Su consistencia en la boca es parecida a la de la chirla, aunque su gusto tira más hacia el del cangrejo de río, pero con un fondo vegetal nada desagradable”.
Y en cuanto a la mencionada repulsión que estos animales suelen producir al hombre occidental, por lo que se refiere a los saltamontes afirma que “esas náuseas no se justifican. El animalito tiene hasta un cierto parecido con las gambas que tanto apreciamos. Además, es un bicho muy voraz, pero puramente vegetariano y hasta delicado en sus gustos.
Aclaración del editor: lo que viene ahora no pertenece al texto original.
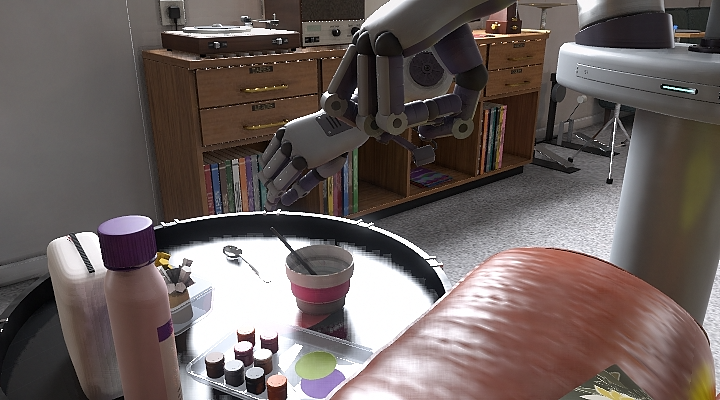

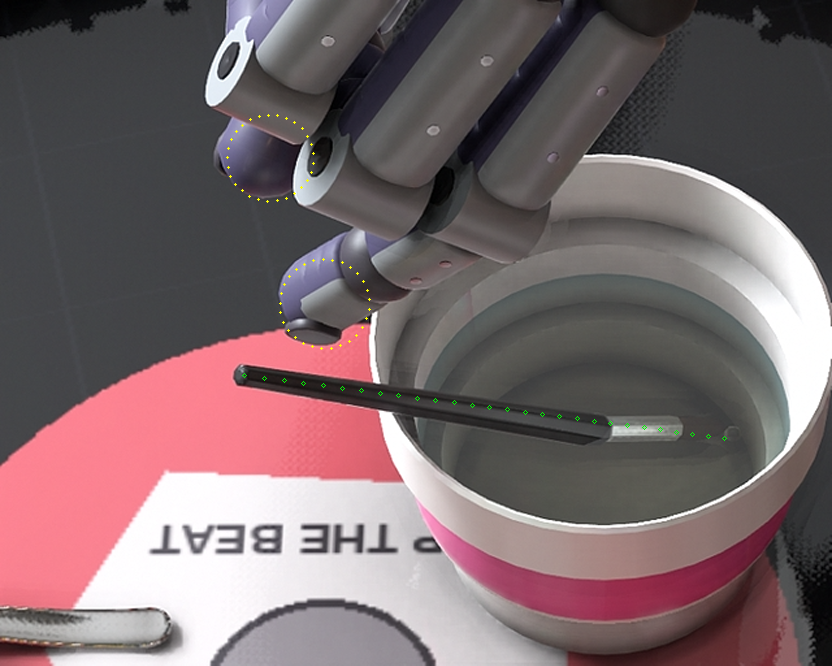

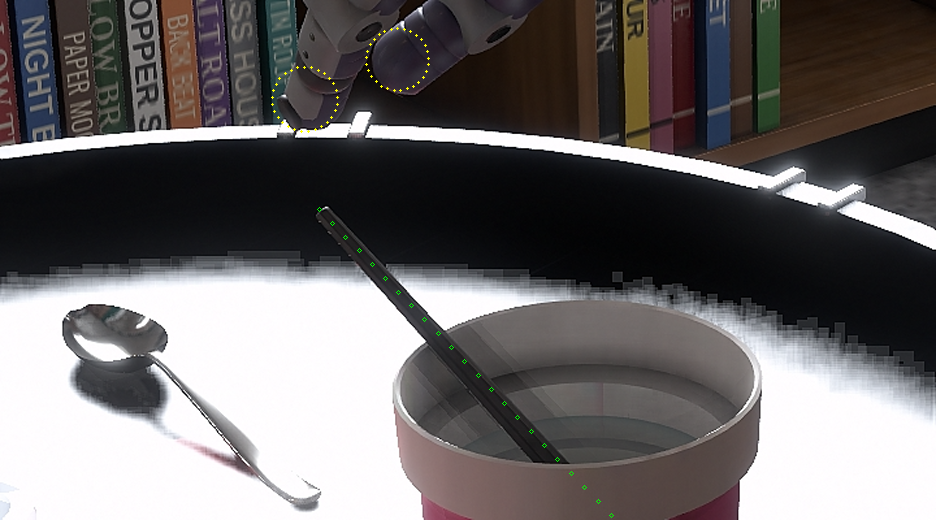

En caso de plaga se lo come todo, pero, si no, observadlo en la naturaleza: elige las plantas más delicadas, con preferencia por los pétalos de las flores recién abiertas.”
Finalmente señala un grave peligro –cosa que también sería aplicable a los caracoles de campo y a los prohibidos pajaritos-: la contaminación: Hacía unos años numerosos habitantes del Sahara habían sufrido graves enfermedades o murieron tras consumir langostas procedentes de países del sur que habían atravesado campos tratados con poderosos insecticidas: Cuestión que –por si alguien se animara a poner en práctica alguna de estas recetas- debería tener muy en cuenta. Y aunque, en nuestros lares,  volátil de unánimemente admitido y apreciado consumo, la perdiz –Delibes tiene sobre ella páginas espléndidas-, si hacemos caso del refrán, también podría incluirse en este tipo de gastronomía repelente: “La perdiz, con la mano en la nariz”; es decir, su exquisitez aumenta si se empieza a preparar cuando está levemente putrefacta… Me vienen ahora al recuerdo las habichuelas con perdices que, con cierta frecuencia, algún  grupo de algareros comilones se hacía preparar en el desaparecido y añorado restaurante del Caballa: no creo que ellos –ni muchas más personas en la actualidad– siguieran la sugerencia.